Owner Tiffany Fixter began the popular venue six years ago at another location, but when the opportunity to purchase this building on South Broadway came up three years ago, it meant expansion and stability were within reach. Fixter credits the support of her parents, and her mother in particular.
“My parents have been extremely supportive, so my mom actually sold her dream business for me.”
Cinnamon's Bakery in Estes Park was her mother’s dream business.
“I'm just grateful that they were able to support my dream, and help us purchase the building so that we have, we have a forever home now. You know, we started in northeast Denver and Montbello and a garage in the middle of nowhere. It was really hard to find, and it really wasn't very accessible,” Fixter said. “It was the only place we could afford to start. And then we had Pizzability in Cherry Creek, but I was leasing both places and we lost the leases. And so, if we hadn't purchased this building … we would've been displaced again. So I think it was just really meant to be.”
The new location allowed Fixter to serve the people around her: It’s down the street from both Craig Hospital, with a leading brain injury and spinal cord treatment center, as well as the Colorado Center for the Blind. Fixter said her dream started as a special ed teacher.
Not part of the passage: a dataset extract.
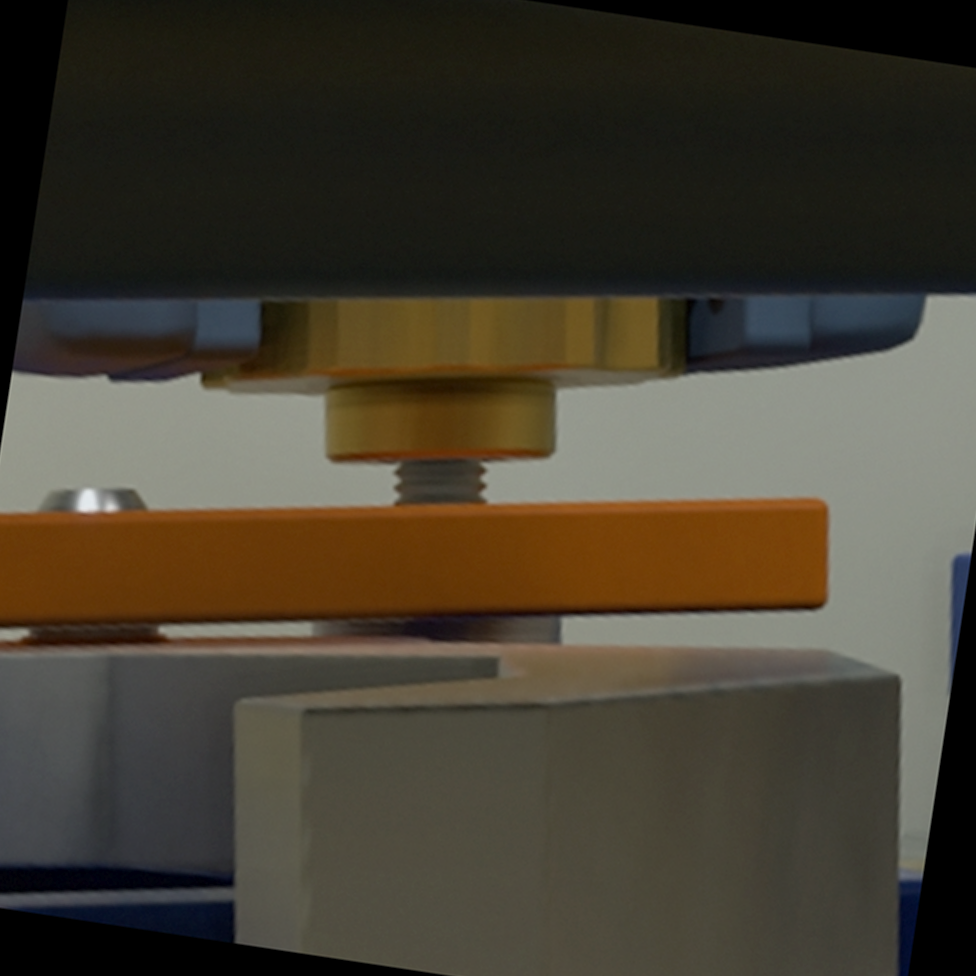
When she realized that many people with disabilities couldn’t find employment when they turn 21, she decided to help.
“I couldn't go back to teaching, knowing that they're gonna grow up and just be stuck. And so I wanted to provide employment for people that really need it,” she said. “Almost everyone on my staff has been deemed unemployable by the state of Colorado. So they were sat down and told they could not work because they need too much help. And that's just, shouldn't be the case.”
As more people venture out for fun and entertainment as the pandemic eases, Fixter continues to enhance the inclusive experience at Brewability by adding a new vibrating dance floor.
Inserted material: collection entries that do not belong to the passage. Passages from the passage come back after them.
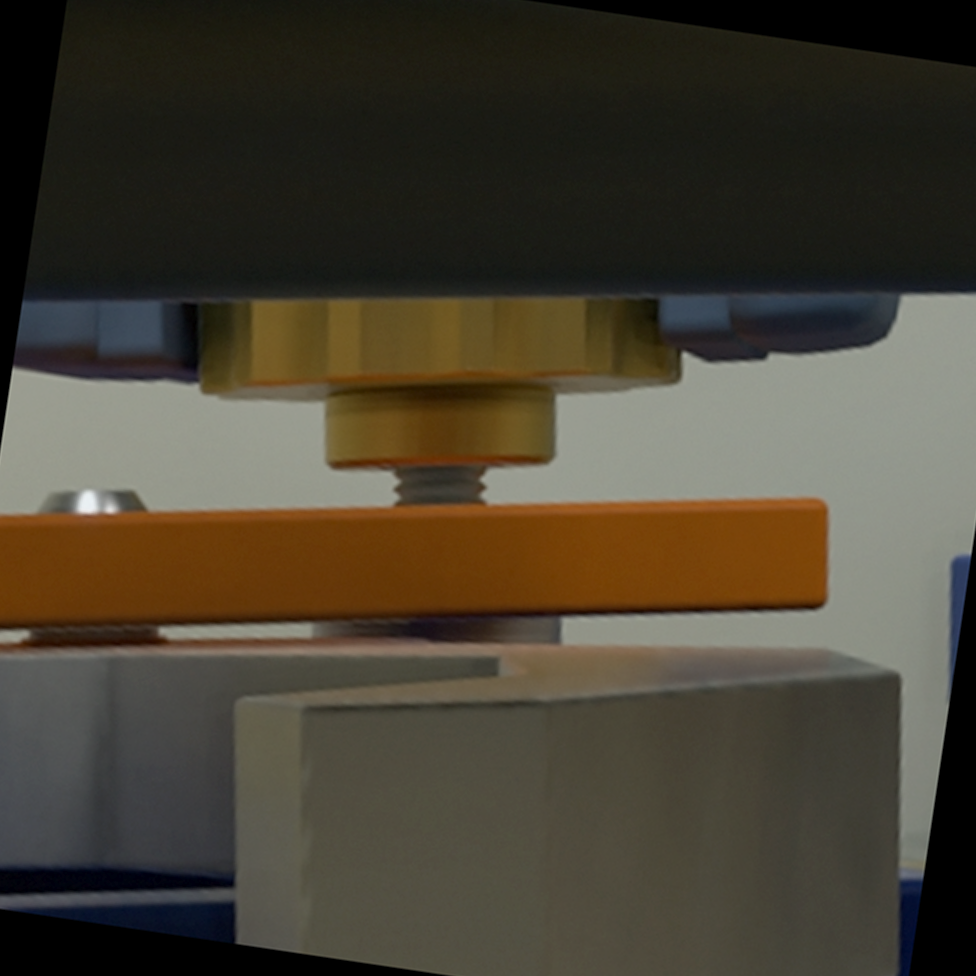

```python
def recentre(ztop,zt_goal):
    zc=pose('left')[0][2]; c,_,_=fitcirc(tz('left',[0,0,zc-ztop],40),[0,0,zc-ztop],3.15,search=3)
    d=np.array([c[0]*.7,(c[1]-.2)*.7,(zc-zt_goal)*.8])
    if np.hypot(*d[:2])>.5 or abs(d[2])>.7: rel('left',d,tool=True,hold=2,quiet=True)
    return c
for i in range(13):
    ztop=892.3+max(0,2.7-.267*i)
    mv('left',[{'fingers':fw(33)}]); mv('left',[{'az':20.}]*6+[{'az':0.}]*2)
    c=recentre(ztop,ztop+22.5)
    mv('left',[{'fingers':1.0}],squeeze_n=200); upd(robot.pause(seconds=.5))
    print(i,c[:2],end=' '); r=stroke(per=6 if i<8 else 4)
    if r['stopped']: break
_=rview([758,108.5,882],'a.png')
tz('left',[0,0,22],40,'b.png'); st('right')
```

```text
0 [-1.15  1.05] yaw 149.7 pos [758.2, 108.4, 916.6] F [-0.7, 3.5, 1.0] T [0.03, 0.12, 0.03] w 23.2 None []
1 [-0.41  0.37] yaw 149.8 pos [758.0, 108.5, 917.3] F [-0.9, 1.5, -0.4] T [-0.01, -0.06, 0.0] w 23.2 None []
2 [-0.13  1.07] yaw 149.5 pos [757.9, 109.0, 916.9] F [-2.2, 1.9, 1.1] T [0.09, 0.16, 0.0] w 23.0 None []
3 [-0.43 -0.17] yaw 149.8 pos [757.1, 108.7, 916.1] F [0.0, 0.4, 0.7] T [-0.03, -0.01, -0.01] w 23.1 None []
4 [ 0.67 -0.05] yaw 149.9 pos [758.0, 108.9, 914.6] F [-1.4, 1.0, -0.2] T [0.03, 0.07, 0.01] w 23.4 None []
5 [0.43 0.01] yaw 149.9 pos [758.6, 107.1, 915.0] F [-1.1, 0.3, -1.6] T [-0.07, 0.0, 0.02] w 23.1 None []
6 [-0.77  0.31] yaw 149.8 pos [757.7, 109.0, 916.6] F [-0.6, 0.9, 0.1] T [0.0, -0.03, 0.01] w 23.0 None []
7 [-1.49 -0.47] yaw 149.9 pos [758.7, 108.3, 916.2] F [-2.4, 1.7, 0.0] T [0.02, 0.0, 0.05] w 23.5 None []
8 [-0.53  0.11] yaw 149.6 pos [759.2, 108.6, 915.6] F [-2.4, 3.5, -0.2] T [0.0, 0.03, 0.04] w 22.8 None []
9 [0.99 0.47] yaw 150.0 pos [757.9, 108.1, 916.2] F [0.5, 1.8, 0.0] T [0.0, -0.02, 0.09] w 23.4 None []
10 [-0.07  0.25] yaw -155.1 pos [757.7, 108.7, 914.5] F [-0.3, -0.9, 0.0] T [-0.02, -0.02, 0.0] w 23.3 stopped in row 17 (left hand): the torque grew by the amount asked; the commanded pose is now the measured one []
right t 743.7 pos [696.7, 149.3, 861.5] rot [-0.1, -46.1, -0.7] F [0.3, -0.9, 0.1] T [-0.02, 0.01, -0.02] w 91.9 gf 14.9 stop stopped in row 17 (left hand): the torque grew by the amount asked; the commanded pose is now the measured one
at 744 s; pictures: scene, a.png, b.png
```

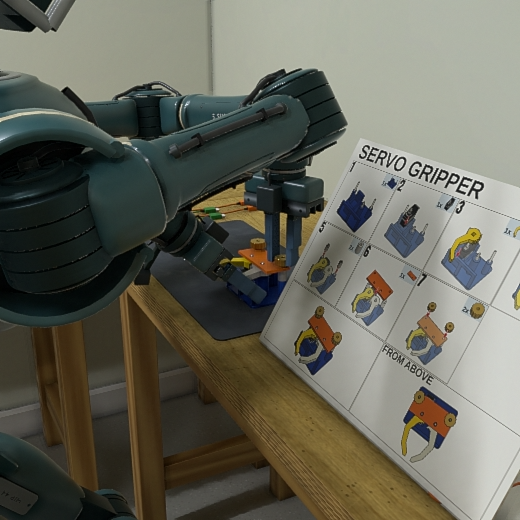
“It's bone conduction technology. So it goes straight through your bones, kind of works like hearing aids,” Fixter said. “So what they used to have are these packs that you can wear, but this way everyone can experience it, whether they're deaf, hard of hearing, or if they just need that extra sensory input. It's been really cool to watch kids that have never experienced music before feel it for the first time. It's amazing.”
Brewability created the floor with a Colorado company called Feel The Beat. It was installed through the basement into the joists of the floor with six different transducers underneath.
“It's actually the same technology that is in the Star Wars exhibit at Disney,” Fixter said. “It just adds an extra element. We wanna make sure that everyone can access everything that we do. And music is such a large part of our brewery.
All the extra elements that make it a fun spot to visit also give Marci a glimpse of something special for her daughter’s future.
“It's our first time. So it's a little … overwhelming in a good way. Just because you do get to see a different future for your child than you thought of in the past, you know, because we're raising her for an independent life, and we have the skills in place that we're building. But it's exciting to see somewhere that they would actually be able to be really used, you know.”
Fixter said Brewabilty has a message for everyone, including lessons for other restaurateurs.
“You know, just support your local businesses. You've gotta support the people that you believe in, and get out there because it's gonna be tough the next couple years. I know restaurants are struggling to find staff,” she said. “If you own a restaurant and you're listening to this, please consider hiring someone with a disability. They're loyal workers. I have no turnover. I have a waiting list of 300 to work here. So it's an untapped resource, and I really hope that people would consider it.”